Mere aggregation is explicitly mentioned as an exception, so it's
clearly OK.  See section 2 of the GPL, last paragraph.

No link, no foul.

> But then there are interesting issues.  What about separate directories
> on the same FTP or web server?  What if the proprietary code is
> in http://www.miskatonic.edu/~billg and the GPL-ed software is
> in http://www.miskatonic.edu/~rms?
> What about separate virtual servers sharing the same physical hard drive?
> What if they're separately sold CDs sold in the same store?  What if a
> customer buys them both and puts them in the same plastic bag?  What if
> he copies them to the same hard drive?  What if the store has a combo
> discount offer?  What if the clerks helpfully rubber-band the combo
> together for the convenience of the customers?
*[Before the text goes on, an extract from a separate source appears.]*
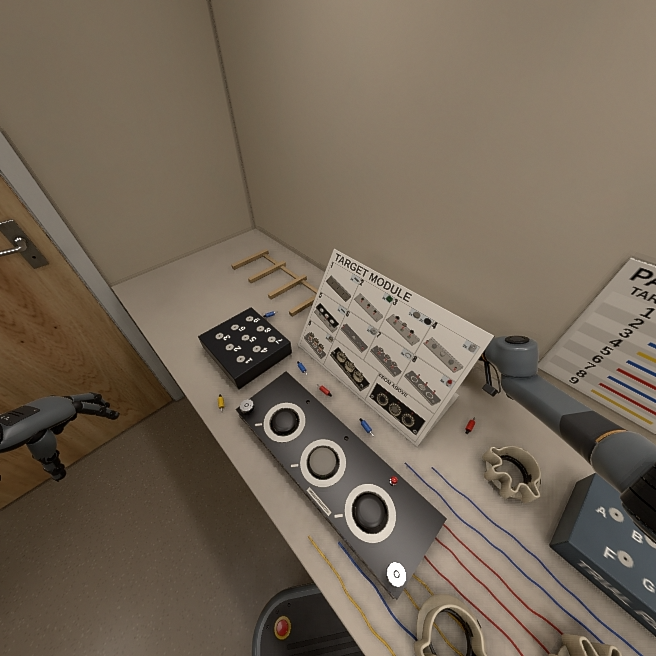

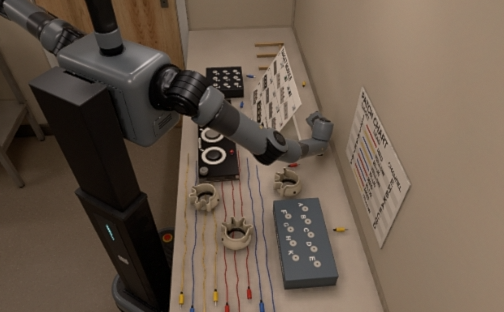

Again, "mere aggregation" is granted an explicit exemption, so all of
these are OK.

> The general idea appears to be to prevent a proprietary "major component"
> vendor abusing the exception, but it leads to a lot of problems for
> large distributions such as Debian or even a typical shovelware CD.

Well, I won't dispute that there are problems.  It seems, however, that
most of the problems that arise amount to upstream authors not
explicitly spelling out their real wishes in their licenses.  In some
cases, it would seem that the authors themselves don't really know what
their wishes are.  Some are even violently opposed to the idea that they
must state their wishes clearly.

Of course, not all upstream authors are that way.  Thank goodness!